Post by Krish Subramanian
Co-Founder & CEO at Chargebee
12 days into this new year, it’s officially RKO season in SaaS. Ours takes place this week across multiple cities around the world. While we lay out 2026 targets, introduce systems for better alignment, and rally around a unified aim building on an excellent 2025, there’s something crucial we ought to be thinking about. Tailwinds. And the behaviours they beget. This is unarguably the best time to be building in many categories including ours. In some sense, much of our foundational work at Chargebee over the past decade has culminated towards serving the AI-driven, relentlessly expanding centrality of billing workflows. Not a day passes, when the importance of figuring monetization isn’t brought up by people from different functions, teams of different sizes, and companies representing different verticals. As a founder/CEO, the potential ahead of us enthrals me. As a builder, I’ve rarely felt the same sense of wonder around the everywhereness of the problem statement and what we can solve for our amazing customers. But as I’d written a few months ago, “growth, as is its blinding nature, papers over everything. It doesn’t just blanket the smaller, troubling symptoms. Even structural, org-wide issues can go unaddressed (or rather, completely ignored).” I want this time of great possibility to also be one of great clarity. We need to think harder about the up-levelled operating defaults our work requires today instead of just adapting past templates.
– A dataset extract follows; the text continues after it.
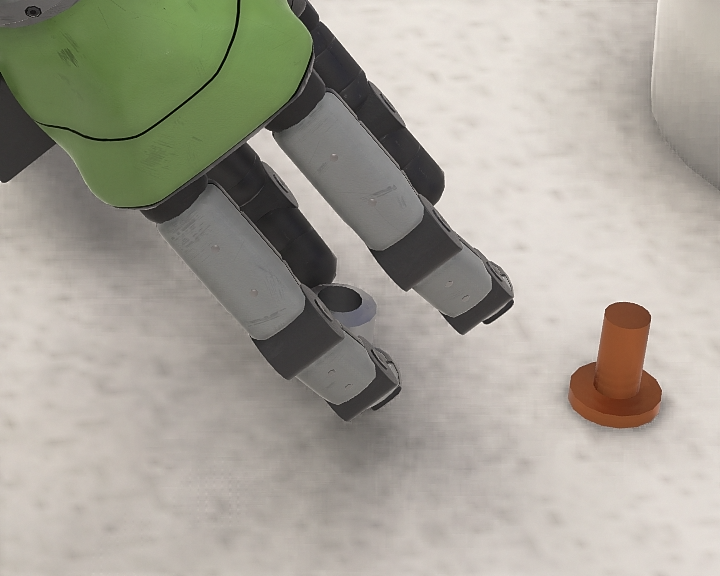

We need to ship nimbly, continuously, and audaciously to learn from customer teams building at the frontier. I’ll wrap up with another long-standing RKO feature: invoking a sports analogy. Not drawn from cricket (a favourite of mine), nor basketball/baseball (sorry, Brian and Guy), but the most distilled of disciplines: running. Nicholas Thompson, The Atlantic’s CEO — and, as I recently learned, a lifelong runner — wrote about a beautiful lesson he learned from his father: “There’s wind at your back that’s hard to feel. Don’t let yourself get soft. Because then you won’t be ready when the wind is in your face - - - as it almost certainly will be soon.”